An Analytical Four-Dimensional Ensemble-Variational Data Assimilation Scheme

The usage of four-dimensional variational (4DVar) scheme is limited by the static background error covariance and the adjoint model. In a hybrid frame of the four-dimensional ensemble-variational data assimilation scheme (4DEnVar), being able to avoid the tangent linear and adjoint models in the 4DVar and nowadays developed into a cutting-edge research topic of the next-generation data assimilation methods, an analytical 4DEnVar (A-4DEnVar) scheme is designed. First, an analytical expression for explicit evolution of the background error covariances is derived. The expression collects the innovation of observations over an assimilation window simultaneously and propagates information to the initial background field by temporal cross covariances.
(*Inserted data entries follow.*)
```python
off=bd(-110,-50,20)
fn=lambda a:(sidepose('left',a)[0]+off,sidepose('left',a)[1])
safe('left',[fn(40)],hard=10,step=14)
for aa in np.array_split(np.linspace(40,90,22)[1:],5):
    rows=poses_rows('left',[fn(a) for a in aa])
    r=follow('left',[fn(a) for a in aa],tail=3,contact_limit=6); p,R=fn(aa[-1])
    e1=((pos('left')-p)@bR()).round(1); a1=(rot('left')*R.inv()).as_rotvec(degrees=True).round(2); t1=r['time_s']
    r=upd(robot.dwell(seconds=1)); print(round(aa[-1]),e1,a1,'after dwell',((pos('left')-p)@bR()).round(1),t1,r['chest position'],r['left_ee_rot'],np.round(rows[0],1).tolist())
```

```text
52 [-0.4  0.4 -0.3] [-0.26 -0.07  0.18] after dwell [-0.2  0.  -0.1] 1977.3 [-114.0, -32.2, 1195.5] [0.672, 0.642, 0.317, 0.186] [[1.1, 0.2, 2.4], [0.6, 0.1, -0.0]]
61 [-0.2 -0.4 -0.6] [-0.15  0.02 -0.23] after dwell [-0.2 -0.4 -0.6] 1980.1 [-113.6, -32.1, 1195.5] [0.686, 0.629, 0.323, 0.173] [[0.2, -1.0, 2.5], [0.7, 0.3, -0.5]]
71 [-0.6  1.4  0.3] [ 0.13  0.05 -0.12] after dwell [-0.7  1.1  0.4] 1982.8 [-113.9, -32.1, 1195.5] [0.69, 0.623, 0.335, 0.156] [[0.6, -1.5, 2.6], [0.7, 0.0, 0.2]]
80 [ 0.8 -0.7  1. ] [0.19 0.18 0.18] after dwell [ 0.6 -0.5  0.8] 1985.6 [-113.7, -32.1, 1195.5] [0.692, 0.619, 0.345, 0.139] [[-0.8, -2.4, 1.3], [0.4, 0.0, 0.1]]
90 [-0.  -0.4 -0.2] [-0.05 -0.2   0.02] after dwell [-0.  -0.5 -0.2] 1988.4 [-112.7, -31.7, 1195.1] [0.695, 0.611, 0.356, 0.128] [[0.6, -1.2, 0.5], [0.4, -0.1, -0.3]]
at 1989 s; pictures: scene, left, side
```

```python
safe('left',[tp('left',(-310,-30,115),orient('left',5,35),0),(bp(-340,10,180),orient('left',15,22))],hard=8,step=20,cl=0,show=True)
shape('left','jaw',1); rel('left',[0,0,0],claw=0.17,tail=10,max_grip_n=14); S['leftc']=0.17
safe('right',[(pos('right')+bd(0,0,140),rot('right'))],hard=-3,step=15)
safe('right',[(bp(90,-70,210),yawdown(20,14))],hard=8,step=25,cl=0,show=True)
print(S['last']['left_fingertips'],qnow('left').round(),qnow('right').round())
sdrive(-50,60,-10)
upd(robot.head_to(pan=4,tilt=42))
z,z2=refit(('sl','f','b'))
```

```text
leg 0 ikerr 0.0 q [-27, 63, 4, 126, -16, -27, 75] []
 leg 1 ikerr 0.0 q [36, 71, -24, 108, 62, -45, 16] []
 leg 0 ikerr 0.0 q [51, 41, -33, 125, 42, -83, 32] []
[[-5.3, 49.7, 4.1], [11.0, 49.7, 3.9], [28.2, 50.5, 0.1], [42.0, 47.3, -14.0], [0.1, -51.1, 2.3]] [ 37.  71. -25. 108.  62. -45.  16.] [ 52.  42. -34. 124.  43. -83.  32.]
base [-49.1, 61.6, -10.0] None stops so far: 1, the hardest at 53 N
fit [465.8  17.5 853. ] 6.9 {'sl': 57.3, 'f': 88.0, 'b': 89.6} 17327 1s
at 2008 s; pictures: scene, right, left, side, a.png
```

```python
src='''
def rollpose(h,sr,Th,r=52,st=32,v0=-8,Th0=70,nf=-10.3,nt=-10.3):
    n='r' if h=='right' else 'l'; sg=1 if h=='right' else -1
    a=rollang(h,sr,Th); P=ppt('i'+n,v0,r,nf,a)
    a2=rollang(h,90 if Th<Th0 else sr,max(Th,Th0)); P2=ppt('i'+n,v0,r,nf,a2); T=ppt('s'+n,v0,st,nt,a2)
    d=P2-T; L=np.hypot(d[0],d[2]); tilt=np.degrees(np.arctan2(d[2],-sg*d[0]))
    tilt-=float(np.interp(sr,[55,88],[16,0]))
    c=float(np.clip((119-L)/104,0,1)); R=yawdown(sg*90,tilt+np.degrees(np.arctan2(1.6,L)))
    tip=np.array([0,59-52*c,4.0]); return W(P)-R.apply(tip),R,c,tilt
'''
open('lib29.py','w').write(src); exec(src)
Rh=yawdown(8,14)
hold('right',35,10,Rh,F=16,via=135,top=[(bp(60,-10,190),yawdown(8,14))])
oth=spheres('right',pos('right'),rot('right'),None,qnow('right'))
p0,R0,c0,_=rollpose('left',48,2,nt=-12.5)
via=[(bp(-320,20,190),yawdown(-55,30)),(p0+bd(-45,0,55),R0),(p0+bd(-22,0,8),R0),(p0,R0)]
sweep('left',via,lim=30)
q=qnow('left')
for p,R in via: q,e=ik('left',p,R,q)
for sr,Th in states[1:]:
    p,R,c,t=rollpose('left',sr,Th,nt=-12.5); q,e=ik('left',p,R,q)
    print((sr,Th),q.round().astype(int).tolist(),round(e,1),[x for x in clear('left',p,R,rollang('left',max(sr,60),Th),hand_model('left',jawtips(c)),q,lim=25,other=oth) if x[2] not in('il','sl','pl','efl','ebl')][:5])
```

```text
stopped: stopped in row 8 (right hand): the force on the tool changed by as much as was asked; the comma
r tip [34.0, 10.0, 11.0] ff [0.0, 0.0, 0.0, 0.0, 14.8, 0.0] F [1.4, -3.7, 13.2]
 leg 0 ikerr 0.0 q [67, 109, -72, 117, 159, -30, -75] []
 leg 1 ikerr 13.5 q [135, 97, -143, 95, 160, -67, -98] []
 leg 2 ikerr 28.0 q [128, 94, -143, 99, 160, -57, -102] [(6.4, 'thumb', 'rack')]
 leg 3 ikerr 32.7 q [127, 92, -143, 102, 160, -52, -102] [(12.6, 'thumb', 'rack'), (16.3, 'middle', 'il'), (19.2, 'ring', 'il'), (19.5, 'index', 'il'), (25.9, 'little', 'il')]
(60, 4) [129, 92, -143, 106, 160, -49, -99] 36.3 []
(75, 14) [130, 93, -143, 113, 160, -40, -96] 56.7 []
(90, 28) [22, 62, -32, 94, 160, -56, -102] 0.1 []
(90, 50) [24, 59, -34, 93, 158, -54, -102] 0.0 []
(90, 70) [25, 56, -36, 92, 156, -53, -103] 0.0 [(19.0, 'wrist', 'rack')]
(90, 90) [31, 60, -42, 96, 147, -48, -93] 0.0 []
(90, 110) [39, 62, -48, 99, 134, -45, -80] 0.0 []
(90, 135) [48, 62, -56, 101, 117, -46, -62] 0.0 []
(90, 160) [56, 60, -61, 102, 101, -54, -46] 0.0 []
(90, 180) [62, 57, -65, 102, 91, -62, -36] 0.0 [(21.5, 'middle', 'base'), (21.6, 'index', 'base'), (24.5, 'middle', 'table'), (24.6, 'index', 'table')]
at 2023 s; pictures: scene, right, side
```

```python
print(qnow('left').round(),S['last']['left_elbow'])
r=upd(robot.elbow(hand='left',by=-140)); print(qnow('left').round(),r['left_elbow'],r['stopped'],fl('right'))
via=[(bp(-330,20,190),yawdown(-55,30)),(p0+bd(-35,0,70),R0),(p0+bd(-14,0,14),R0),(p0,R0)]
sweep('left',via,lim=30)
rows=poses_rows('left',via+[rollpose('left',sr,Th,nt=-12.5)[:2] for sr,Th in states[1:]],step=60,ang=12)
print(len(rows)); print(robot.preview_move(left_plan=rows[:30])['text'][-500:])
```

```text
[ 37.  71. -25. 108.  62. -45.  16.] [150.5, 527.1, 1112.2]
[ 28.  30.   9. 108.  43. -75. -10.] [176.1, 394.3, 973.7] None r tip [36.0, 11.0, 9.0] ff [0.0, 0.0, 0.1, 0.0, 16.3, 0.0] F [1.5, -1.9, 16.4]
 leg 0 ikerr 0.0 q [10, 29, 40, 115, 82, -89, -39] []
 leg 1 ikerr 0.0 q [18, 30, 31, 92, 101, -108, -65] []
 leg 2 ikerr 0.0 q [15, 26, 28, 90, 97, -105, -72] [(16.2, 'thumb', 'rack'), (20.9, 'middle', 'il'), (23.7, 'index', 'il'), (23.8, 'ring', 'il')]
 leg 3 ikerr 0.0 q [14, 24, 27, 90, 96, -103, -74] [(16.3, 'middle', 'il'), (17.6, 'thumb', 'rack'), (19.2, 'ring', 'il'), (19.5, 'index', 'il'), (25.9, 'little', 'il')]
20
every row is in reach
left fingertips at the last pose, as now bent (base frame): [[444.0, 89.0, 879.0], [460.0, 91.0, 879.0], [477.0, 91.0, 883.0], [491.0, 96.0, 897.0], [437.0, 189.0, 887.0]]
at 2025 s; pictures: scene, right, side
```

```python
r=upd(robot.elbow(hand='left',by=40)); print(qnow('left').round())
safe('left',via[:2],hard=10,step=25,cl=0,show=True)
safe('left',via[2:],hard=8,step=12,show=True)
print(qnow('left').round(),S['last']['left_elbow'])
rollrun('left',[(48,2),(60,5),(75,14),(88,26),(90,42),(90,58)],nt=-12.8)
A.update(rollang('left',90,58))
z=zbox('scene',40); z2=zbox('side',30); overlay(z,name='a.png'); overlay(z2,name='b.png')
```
Second, to estimate the adjoint model, the temporal covariances are constructed with ensemble members being centralized with respect to the model states integrated from the initial condition. Third, an iterative linear search process is introduced to minimize the cost function to update the analysis field until convergence. Twin experiments based on the Lorenz chaos model with three variables are conducted for the validation of the A-4DEnVar scheme. Comparisons to the conventional 4DVar show that the A-4DEnVar is comparable in accuracy even with a long assimilation window and sparse observations. The assimilation results also show that the A-4DEnVar scheme can be implemented with a very small ensemble size which means that under circumstances without the tangent linear and adjoint models it can be easily incorporated into data assimilation systems in use. Plain Language Summary In this study, a new data assimilation scheme, namely, analytical four-dimensional ensemble variational data assimilation scheme, is constructed. The analytical solution of each iteration of four-dimensional variational (4DVar) is directly given. When dealing with nonlinear problems, it completely inherits the performance of traditional 4DVar scheme, but avoids the coding and calculation of adjoint models, hence greatly improves the transferability and the calculation efficiency.